La femme d'un homme qui
22/09/2013 Coups de coeur
Dans la peau du narrateur qui. Qui ne peut pas être fiable et pourtant. Très grand roman lynchien.
Tu découvres ce livre de 2009 (traduit par Françoise Marel en 2011) quand tu commences à suivre la production plutôt incroyable de Quidam Éditeur, et tu le mets soigneusement de côté, instinctivement alléché.

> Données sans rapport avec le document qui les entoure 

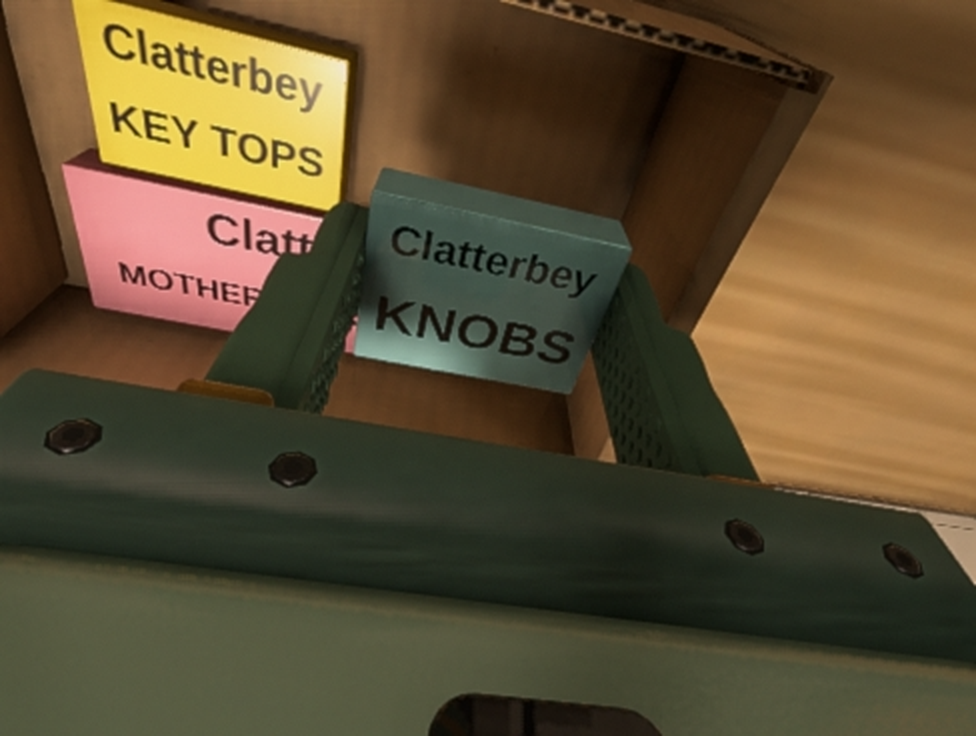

Puis tu t’aperçois que Claro en dit grand bien, d’abord par écrit sur son roboratif blog « Le clavier cannibale », puis par oral lors de la mémorable soirée du 21 mars 2013 chez Charybde, précisément consacrée à Quidam.

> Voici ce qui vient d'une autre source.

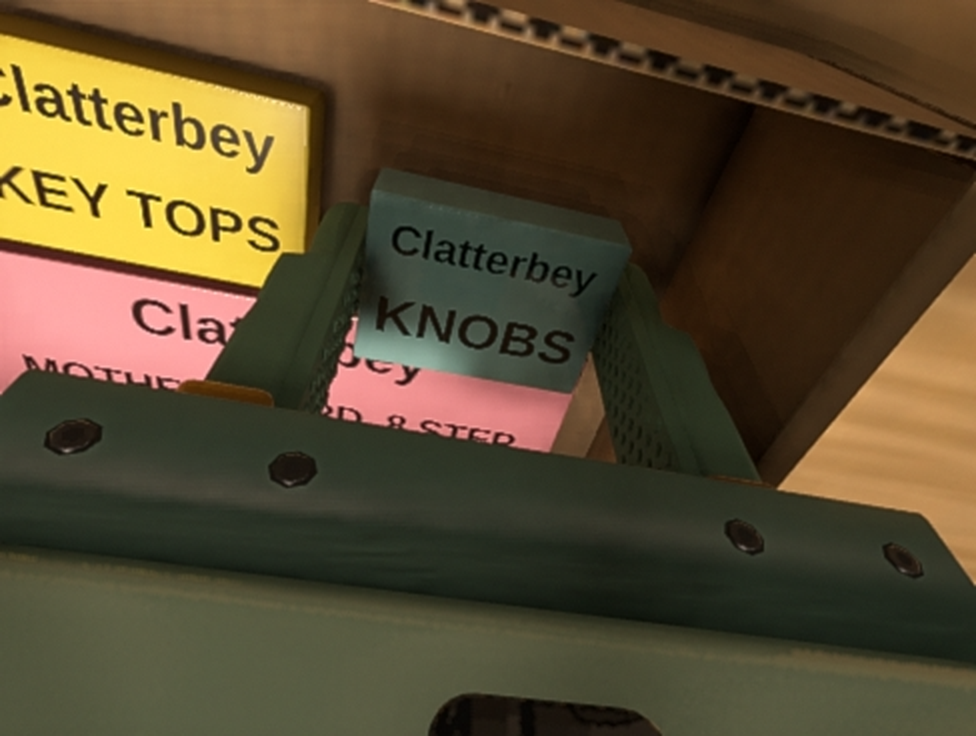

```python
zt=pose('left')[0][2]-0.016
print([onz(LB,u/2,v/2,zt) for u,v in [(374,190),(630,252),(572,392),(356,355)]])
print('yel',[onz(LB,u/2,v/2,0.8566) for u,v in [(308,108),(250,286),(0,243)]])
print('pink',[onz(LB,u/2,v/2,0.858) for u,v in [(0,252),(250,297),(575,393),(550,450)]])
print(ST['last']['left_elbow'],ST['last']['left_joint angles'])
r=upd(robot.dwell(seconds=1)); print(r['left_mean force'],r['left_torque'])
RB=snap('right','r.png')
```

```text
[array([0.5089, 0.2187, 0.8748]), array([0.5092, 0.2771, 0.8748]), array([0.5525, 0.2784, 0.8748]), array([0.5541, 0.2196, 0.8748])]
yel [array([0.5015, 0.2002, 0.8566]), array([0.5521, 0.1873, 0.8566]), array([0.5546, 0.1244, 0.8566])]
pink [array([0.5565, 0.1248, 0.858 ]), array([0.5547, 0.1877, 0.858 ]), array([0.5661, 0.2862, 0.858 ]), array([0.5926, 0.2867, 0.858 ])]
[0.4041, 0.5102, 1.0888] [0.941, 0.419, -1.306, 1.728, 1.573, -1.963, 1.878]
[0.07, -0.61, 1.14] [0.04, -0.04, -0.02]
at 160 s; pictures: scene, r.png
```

Tu plonges tout à coup, et tu réalises vite que tu atteins là sans doute le summum de ce qu’un romancier peut te proposer en jouant avec un « narrateur non fiable ».
Aux côtés de cette femme fétu, femme ballottée, femme jetée sur une piste comme un chien efflanqué cherchant un os par habitude ou par prédestination, tu vis en anorexique et boulimique ni repentie ni soignée, maintenue vaguement à flot par des monceaux de petits cachets dont les noms s’échangent comme de secrets talismans entre initiés, mariée à la va-vite, comme on s’accroche - dans un dernier geste avant de sombrer - à la planche de salut, à Vincent, cadre d’une entreprise florissante de cosmétiques, lancé en bouée salvatrice par ta meilleure amie, prêtresse new age, il y a six mois, et dont on t’apprend justement à l’instant la mort, dans des circonstances pour le moins sordides, dans une chambre d’hôtel, faisant désormais de toi « la femme d’un homme qui »… Qui est mort accidentellement comme David Carradine, ce qui ne pourra désormais que se chuchoter, à voix amortie, en détournant les yeux…

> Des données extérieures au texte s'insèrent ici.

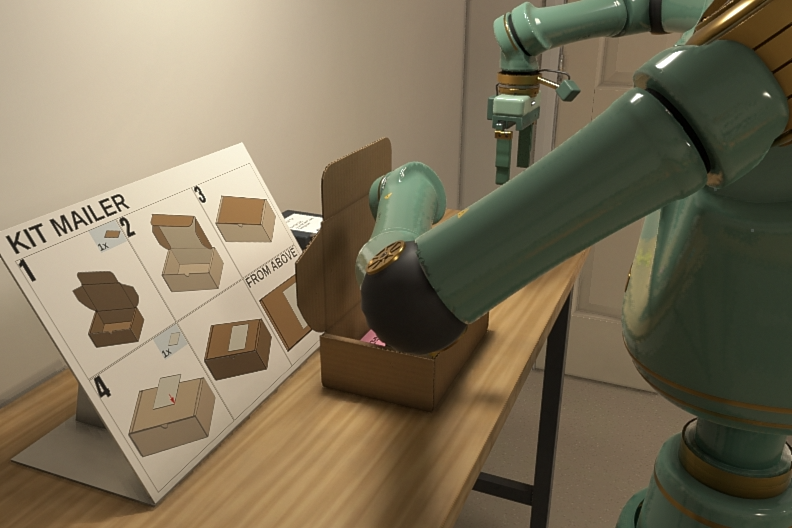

Tu ne sais pas vraiment d’où te vient cette impulsion, suivant la découverte de quelques incohérences et mensonges peut-être pas anodins, en démarrant les démarches funéraires, impulsion qui te pousse à partir, séance tenante, et à remonter la piste des derniers jours de feu ton mari, découvrant vite à chaque pas d’insondables chausse-trappes, dont tu n’es pas sûre de comprendre la teneur, mais qui dessinent toutefois peu à peu une horreur à faire frémir le Dantec de l’époque lointaine où il écrivait, à nimber ton chemin d’une aura que l’on croyait jusqu’ici réservée à David Lynch, et à conforter le constat évident que tout est marchandise, que des employés à la CLEER peuvent faire briller de mille feux élégants, racés, richement dotés en frais de mission et quasi-mystiques.
Tu fonces en cercles qui finissent pourtant par faire ligne, en émettant toujours davantage de bribes d’un langage haché, cru, violent, difficile à suivre clairement, à petites goulées rageuses dont tu ne sais pas, au fond, si tu cherches à y aspirer de l’air pour survivre ou de l’eau poisseuse pour te noyer, définitivement.
Tu comprends en avançant que si tout ici est écrit à la deuxième personne, ce n’est certainement ni neutre ni gratuit.
Tu savoures le bonheur d’une grande lecture qui te change.